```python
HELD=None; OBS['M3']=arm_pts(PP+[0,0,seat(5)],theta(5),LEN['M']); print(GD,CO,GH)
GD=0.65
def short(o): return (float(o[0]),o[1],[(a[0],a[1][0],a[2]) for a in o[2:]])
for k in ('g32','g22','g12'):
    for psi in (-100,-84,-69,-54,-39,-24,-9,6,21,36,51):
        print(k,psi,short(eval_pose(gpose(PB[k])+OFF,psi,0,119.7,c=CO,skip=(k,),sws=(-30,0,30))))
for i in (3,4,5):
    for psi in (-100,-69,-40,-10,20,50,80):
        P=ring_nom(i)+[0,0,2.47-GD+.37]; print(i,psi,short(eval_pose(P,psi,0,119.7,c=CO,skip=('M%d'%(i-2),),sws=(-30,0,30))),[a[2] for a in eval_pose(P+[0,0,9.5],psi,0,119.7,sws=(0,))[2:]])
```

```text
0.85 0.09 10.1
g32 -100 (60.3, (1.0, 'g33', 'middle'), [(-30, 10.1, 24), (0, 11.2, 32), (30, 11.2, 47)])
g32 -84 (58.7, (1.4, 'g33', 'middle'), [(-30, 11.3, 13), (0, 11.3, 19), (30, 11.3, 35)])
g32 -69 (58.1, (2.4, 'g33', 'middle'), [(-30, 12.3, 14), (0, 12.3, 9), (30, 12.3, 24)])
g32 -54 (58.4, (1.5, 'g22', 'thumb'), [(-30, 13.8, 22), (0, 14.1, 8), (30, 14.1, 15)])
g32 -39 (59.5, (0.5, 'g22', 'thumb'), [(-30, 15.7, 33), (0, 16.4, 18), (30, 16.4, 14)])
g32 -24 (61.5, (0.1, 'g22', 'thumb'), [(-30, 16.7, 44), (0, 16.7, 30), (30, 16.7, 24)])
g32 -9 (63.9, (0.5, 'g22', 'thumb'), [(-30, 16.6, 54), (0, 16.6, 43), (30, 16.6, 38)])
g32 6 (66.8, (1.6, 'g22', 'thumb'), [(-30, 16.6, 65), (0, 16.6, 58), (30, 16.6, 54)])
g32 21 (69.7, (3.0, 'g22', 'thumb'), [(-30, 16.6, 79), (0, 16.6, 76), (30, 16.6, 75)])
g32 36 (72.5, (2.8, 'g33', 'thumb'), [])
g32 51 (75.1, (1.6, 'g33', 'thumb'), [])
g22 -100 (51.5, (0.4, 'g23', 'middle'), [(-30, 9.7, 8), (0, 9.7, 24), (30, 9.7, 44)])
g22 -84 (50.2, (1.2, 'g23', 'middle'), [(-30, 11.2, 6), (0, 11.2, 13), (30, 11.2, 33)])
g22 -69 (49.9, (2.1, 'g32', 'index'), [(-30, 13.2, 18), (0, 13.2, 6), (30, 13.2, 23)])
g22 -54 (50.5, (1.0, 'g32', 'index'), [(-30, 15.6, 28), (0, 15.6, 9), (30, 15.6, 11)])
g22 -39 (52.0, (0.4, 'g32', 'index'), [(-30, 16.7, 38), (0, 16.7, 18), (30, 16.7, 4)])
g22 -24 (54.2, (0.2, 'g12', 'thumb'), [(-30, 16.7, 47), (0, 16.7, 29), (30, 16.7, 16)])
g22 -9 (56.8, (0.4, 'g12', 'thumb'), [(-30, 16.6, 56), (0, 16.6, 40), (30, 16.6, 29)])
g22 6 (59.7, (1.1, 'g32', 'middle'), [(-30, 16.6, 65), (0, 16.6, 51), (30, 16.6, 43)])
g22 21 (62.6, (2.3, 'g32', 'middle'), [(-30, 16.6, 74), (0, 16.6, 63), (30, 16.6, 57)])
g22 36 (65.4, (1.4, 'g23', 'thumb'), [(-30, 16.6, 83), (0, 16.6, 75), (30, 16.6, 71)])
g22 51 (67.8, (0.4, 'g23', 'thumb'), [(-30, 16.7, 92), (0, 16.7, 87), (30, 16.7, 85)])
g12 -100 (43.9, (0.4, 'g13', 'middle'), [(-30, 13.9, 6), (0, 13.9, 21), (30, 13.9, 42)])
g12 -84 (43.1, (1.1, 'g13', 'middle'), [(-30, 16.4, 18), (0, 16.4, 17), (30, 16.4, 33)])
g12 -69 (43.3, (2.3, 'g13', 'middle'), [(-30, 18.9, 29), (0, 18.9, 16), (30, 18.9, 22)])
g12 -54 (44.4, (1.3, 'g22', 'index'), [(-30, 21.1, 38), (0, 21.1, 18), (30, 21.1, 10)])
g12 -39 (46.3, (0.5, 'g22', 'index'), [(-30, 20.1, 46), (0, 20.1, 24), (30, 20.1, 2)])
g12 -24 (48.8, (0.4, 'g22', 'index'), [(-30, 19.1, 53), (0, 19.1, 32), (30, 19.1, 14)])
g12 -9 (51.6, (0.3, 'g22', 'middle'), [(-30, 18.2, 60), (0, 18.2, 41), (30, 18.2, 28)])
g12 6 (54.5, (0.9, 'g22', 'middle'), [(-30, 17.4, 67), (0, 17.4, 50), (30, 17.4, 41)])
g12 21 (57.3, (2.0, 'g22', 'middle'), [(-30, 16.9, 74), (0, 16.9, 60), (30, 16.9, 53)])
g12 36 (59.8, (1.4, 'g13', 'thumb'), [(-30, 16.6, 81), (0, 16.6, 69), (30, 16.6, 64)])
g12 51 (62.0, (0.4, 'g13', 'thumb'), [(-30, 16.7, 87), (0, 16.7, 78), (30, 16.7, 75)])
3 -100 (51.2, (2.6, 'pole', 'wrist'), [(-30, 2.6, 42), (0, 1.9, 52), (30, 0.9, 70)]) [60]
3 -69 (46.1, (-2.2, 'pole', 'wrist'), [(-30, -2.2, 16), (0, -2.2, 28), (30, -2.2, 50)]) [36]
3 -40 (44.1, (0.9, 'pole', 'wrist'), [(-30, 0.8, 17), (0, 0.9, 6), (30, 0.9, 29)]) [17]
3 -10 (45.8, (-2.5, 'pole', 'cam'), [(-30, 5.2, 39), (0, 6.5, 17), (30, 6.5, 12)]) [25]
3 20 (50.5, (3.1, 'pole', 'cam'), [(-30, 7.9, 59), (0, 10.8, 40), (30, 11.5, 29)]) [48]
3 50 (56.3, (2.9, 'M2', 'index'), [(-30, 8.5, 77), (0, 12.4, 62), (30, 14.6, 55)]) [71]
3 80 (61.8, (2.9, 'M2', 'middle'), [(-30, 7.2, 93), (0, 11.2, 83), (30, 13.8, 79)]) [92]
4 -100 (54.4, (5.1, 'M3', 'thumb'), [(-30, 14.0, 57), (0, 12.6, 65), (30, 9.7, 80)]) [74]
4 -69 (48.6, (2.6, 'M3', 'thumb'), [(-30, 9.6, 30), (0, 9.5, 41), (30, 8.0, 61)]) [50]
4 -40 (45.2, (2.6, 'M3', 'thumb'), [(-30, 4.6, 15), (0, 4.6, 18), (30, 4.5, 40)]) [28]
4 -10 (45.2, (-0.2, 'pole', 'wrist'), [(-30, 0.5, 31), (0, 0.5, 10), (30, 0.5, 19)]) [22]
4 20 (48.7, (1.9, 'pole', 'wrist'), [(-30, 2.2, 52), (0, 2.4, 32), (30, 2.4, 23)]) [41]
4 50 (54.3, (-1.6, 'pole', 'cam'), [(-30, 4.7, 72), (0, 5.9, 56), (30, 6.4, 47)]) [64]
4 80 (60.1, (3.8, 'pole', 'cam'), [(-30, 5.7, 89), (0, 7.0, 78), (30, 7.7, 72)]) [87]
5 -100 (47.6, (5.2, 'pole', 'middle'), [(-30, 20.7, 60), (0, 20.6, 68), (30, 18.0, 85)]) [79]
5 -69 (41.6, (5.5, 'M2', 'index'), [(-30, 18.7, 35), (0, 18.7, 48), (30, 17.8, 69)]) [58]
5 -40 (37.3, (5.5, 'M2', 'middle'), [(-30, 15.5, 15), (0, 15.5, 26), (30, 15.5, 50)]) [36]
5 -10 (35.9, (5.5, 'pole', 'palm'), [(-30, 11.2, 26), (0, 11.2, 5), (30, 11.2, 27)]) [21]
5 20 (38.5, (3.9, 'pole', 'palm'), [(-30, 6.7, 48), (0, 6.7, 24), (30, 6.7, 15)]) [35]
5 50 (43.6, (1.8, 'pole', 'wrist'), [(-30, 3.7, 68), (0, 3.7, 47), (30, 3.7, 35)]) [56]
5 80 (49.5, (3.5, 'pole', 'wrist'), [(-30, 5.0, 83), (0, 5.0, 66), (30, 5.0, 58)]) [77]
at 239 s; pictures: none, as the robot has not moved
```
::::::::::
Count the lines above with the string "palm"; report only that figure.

2